Inside that double-hinged jaw, a frog’s green
webbed hind feet were being drawn,
like a diver’s, very slowly as if into deepest waters.
Perhaps thinking I might be considering rescue,
Maud said, “Don’t. Frog is already elsewhere.”


SMALL POEM ABOUT THE HOUNDS
AND THE HARES
Lisel Mueller
After the kill, there is the feast.
And toward the end, when the dancing subsides
and the young have sneaked off somewhere,
the hounds, drunk on the blood of the hares,
begin to talk of how soft
were their pelts, how graceful their leaps,
how lovely their scared gentle eyes.


06 May 2012

Polyphemos


POLYPHEMOS
               Diane Blakely Shoat

Bones litter this grass. The moon grows
full and rises like my mother's eye,
though milk-white and blind as hers never was.
She knew my secrets: I remember waking
from a childhood dream to find her beside me,
her gigantic palm drawn back to erase
what I'd seen there and wanted to sail toward
forever, my mouth tasting salt breeze. Moonlight
streamed through our cave. Her breasts
shown white in the flash of her gesture;
I took the bright nipples for stars.

But even she's gone. I'm tall as my brother;
when I was twelve he set out in a ship
half as big as this island, crafted
from the timbers of wrecks. Gulls wheeled
around sails so enormous they must have thought
they'd flown too high, were beating their wings
against clouds. Some panicked and died
in the wind-tautened mainsheet; from short
I could see the shimmer of hundreds of feathers.
Halfway to the western horizon, my brother threw
a survivor to me, my feet sinking in wet sand.
Although I was still small, I heard my mother's
wails and knew I'd need patience, not wings.

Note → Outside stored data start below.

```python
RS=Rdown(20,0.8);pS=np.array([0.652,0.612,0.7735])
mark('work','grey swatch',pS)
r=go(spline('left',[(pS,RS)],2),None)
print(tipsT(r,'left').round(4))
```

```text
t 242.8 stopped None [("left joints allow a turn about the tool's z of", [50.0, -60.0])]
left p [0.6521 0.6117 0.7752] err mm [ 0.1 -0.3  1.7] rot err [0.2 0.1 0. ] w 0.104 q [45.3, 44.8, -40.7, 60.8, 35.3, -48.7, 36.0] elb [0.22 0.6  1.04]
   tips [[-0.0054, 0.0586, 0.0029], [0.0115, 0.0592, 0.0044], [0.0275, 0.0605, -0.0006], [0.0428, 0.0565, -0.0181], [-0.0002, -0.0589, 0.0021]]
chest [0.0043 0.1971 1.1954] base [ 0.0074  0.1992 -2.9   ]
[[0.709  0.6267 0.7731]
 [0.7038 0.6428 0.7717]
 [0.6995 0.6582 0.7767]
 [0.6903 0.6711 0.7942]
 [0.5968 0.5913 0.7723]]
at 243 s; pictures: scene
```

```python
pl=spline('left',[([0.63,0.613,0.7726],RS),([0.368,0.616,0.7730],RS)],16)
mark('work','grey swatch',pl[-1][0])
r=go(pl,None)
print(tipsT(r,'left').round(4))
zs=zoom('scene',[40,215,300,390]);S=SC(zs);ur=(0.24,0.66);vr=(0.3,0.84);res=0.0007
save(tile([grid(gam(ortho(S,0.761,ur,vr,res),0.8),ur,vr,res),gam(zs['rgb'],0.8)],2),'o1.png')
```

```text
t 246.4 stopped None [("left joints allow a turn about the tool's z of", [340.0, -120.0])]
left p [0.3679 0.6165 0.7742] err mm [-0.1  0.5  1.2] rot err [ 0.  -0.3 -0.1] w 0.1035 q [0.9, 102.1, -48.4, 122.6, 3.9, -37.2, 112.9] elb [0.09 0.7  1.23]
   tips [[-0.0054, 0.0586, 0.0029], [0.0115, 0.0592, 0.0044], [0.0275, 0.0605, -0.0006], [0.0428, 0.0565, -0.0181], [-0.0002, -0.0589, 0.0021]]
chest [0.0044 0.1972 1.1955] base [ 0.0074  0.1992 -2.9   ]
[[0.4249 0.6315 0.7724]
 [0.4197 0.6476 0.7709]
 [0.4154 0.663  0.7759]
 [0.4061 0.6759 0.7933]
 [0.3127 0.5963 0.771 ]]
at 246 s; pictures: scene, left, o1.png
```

The years have flown by, and Mother taught me
the folly of travel, a man's hunger
for something not home. I'm happy enough here,
counting my goats and each season's stars,
tracing maps in the sand and now dreaming
whatever I want. Other pleasures we shared,
one at this table. I've built a fire:
at dusk I watched a ship mount the horizon;
it will founder by dawn among rocks.